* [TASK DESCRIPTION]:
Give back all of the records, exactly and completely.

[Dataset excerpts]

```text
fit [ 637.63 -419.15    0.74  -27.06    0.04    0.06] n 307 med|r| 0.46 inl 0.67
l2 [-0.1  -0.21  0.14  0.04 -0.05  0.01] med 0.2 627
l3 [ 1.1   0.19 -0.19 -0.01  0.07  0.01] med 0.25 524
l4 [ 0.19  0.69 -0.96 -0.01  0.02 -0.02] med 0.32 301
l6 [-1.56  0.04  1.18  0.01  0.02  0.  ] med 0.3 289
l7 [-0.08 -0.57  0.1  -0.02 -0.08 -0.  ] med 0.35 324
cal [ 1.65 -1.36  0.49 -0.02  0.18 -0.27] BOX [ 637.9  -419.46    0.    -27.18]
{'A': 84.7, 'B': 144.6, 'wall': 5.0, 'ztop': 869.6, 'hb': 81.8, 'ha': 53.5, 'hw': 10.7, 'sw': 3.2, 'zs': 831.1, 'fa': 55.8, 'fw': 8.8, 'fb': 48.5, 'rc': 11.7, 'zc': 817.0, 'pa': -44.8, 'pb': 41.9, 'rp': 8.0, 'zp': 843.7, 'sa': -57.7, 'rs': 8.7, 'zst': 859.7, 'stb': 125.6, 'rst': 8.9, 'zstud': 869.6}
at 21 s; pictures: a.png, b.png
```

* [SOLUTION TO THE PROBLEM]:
```text
fit [ 637.63 -419.15    0.74  -27.06    0.04    0.06] n 307 med|r| 0.46 inl 0.67
l2 [-0.1  -0.21  0.14  0.04 -0.05  0.01] med 0.2 627
l3 [ 1.1   0.19 -0.19 -0.01  0.07  0.01] med 0.25 524
l4 [ 0.19  0.69 -0.96 -0.01  0.02 -0.02] med 0.32 301
l6 [-1.56  0.04  1.18  0.01  0.02  0.  ] med 0.3 289
l7 [-0.08 -0.57  0.1  -0.02 -0.08 -0.  ] med 0.35 324
cal [ 1.65 -1.36  0.49 -0.02  0.18 -0.27] BOX [ 637.9  -419.46    0.    -27.18]
{'A': 84.7, 'B': 144.6, 'wall': 5.0, 'ztop': 869.6, 'hb': 81.8, 'ha': 53.5, 'hw': 10.7, 'sw': 3.2, 'zs': 831.1, 'fa': 55.8, 'fw': 8.8, 'fb': 48.5, 'rc': 11.7, 'zc': 817.0, 'pa': -44.8, 'pb': 41.9, 'rp': 8.0, 'zp': 843.7, 'sa': -57.7, 'rs': 8.7, 'zst': 859.7, 'stb': 125.6, 'rst': 8.9, 'zstud': 869.6}
at 21 s; pictures: a.png, b.png
```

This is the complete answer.